Why Strength Training Becomes Essential After 40 for Muscle and Bone Density


Strength training is emerging as one of the most effective ways to preserve muscle mass, maintain bone density and support healthy ageing after the age of 40, according to fitness experts and research cited in a report by BW Wellbeing World. Experts say regular resistance exercise, combined with proper nutrition and recovery, can help reduce the impact of age-related muscle and bone decline without relying solely on medication.
As people age, both muscle strength and bone density naturally decrease. The process is especially significant after 40 and can accelerate further in women after menopause due to hormonal changes that increase bone loss.
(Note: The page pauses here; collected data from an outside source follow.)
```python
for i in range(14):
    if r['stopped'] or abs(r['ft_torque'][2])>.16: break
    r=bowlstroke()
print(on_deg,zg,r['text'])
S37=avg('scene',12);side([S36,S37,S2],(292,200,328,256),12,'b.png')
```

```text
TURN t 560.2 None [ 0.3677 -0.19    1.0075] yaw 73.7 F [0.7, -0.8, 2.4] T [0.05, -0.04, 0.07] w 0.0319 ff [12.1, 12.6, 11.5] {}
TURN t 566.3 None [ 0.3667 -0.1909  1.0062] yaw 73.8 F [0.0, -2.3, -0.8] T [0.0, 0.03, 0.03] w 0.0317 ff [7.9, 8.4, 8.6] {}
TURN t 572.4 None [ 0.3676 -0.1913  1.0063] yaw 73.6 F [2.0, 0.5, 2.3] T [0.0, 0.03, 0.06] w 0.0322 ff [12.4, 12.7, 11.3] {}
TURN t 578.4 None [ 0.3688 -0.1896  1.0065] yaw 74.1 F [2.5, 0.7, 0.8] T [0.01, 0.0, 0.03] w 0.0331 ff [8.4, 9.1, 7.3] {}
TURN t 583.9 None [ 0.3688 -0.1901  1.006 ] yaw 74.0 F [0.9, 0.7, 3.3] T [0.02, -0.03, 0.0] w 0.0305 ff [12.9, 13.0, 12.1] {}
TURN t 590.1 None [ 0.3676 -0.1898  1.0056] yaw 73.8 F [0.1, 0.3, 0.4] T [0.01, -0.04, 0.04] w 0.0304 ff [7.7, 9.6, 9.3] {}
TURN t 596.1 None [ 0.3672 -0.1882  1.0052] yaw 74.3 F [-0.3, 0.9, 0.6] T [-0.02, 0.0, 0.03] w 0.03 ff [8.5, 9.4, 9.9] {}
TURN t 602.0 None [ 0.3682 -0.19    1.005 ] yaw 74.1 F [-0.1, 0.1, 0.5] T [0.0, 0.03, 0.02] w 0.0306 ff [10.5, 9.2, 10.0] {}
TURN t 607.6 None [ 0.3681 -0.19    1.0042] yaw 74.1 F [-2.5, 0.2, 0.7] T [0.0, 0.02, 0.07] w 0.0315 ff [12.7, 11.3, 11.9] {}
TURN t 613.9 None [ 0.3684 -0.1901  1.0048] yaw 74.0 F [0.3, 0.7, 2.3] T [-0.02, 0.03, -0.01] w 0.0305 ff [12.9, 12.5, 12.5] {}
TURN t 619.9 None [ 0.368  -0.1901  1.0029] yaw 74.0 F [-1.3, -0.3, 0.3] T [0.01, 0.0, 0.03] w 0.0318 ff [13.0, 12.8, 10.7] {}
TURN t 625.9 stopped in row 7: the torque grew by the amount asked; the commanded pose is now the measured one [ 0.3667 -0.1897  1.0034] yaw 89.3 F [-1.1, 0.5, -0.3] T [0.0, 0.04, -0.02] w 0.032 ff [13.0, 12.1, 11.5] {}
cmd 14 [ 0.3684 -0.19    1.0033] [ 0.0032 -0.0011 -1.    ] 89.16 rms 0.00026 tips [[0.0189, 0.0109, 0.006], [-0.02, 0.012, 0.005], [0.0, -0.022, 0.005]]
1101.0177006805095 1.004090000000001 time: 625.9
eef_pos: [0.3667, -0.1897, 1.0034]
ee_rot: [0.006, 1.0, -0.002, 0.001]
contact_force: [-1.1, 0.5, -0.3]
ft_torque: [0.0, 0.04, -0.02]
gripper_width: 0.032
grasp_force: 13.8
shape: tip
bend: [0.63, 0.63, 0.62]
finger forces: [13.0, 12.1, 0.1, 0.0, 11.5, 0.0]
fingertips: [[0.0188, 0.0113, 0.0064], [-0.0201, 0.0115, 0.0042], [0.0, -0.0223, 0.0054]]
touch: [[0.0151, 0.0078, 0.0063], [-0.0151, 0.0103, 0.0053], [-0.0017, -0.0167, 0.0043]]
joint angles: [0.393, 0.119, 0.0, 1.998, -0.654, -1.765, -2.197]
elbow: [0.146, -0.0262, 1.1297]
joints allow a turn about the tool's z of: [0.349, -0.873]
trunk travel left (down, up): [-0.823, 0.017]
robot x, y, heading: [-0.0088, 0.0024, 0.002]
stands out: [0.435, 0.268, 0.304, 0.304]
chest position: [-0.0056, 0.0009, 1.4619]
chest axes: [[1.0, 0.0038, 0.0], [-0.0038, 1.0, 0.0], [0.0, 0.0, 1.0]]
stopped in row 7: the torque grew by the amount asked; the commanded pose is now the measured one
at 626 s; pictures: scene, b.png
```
Muscle and bone loss accelerates with age
Experts say adults can lose nearly 3–5 per cent of muscle mass every decade after the age of 30 if they remain inactive. The decline affects not only physical strength but also balance, mobility and metabolic health.
Manish Puri said strength training becomes increasingly important after 40 because it helps maintain muscle mass, supports metabolism and protects bone health.
“After the age of 40, strength training becomes extremely important for maintaining muscle mass, bone density, and overall health,” Puri said.
He also pointed to lifestyle-related concerns in India, including sedentary routines, prolonged sitting, irregular eating habits and low protein intake. Puri noted that rising rates of diabetes, obesity and joint-related issues are making regular physical activity even more important.
Why muscle health matters beyond appearance
The report highlighted that muscle tissue plays a major role in glucose regulation and insulin sensitivity. Contracting muscles also release myokines, compounds linked to lower inflammation levels.
Research cited in the report found that resistance training can improve skeletal muscle mass index and bone mineral density, particularly in the lumbar spine and femoral neck. Experts also noted that muscle strength has a stronger relationship with physical performance in older adults than muscle mass alone.
This means building strength through training may be more important than simply maintaining muscle size.
Exercises experts recommend after 40
Fitness experts and research referenced in the report identified several exercises that may help support both muscle and bone health after 40 by placing controlled stress on major bones and muscle groups.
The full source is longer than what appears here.